Et les civils ne sont pas en reste. Acheter une arme à Duekoué est aussi facile qu’acheter un sac de riz. En 2011, la kalachnikov AK 47 avec 3 chargeurs se vendait à 10.000 francs. Les gens ne se sont pas faits prier et toutes ces armes sont encore aux mains des populations et des groupes armés.
Problème foncier
Il y a un sérieux problème foncier à Duékoué et les différents gouvernements qui se sont succédés en Côte d’Ivoire n’ont pas pu trouver une solution définitive. Les terres sont particulièrement prisée car fertiles dans ces zones où poussent bien le café et le cacao.
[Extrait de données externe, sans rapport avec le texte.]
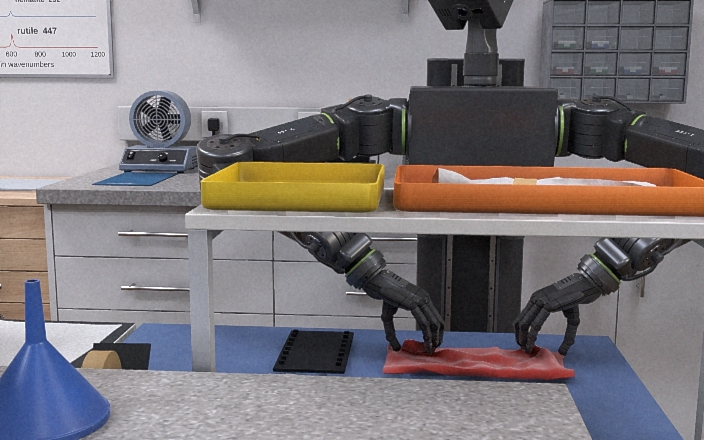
L’agriculture n’étant pas le point fort des population autochtones, les allochtones ( peuples venus des autres régions de la Côte d’Ivoire – Baoulé, Senoufo, Malinké…) et les allogènes (peuples venus des pays voisins (Burkina Faso -principalement, Mali) ont pu dominer l’agriculture dans la région. De grandes parcelles de terres ont été vendues il y a très longtemps (parfois dès les années 60) à des populations non originaires de la région. Et les conditions de ventes n’étant pas comprises de la même manière il se pose des problèmes lorsque le premier acquéreur des terres décède. Dans l’esprit de certains, la terre revient à celui qui l’avait vendue et non aux héritiers (fils parfois ivoiriens de par la naissance).Et pour en ajouter à la complexité, certains acquéreurs de terre sont allés au-delà des limites des parcelles qui leur ont été vendues depuis des décennies. La loi sur le foncier rural ( loi de 1998) n’ a jamais été appliquée.
Un jeune de la région me disait qu’eux mêmes n’avaient pas la solution à la situation. Pour lui, même une cession des terres (et même des plantations) aux autochtones n’allait pas résoudre la crise. Selon lui, les Wê ne sont pas des agriculteurs…
Manipulation politique
A cette situation déjà confuse s’ajoute les manoeuvres des hommes politiques qui aggravent les tensions déjà créées entre les communautés.
Les frustrations et autres souffrances créés par les problèmes de nationalité (ivoirité) sont le résultat de manipulations politique aussi. On voit très bien aujourd’hui les ennemis d’hier main dans la main et les amis d’hier sont devenus des ennemis.
Pire, on a vu des leaders de partis politiques appeler les communautés à ne pas se laisser faire et à se préparer à en finir avec ceux d’en face. Le paroxysme fut atteint pendant la crise post-électorale lorsque des tonnes d’armes d’assaut ont été distribuées gratuitement aux jeunes. Pour quoi faire? Contre qui?
Aujourd’hui la réconciliation est devenu un refrain sans effet et les partis politiques continuent de prendre le peuple en otage. Et Duékoué n’échappe pas à cette situation. Les communautés sont systématiquement identifiés aux partis politiques (FPI pour les Wê, RDR & PDCI pour les autres), ce qui les projette ainsi dans les crises qui opposent ces formations politiques.
La ville de Duékoué résume à elle seule différentes facettes de la crise ivoirienne.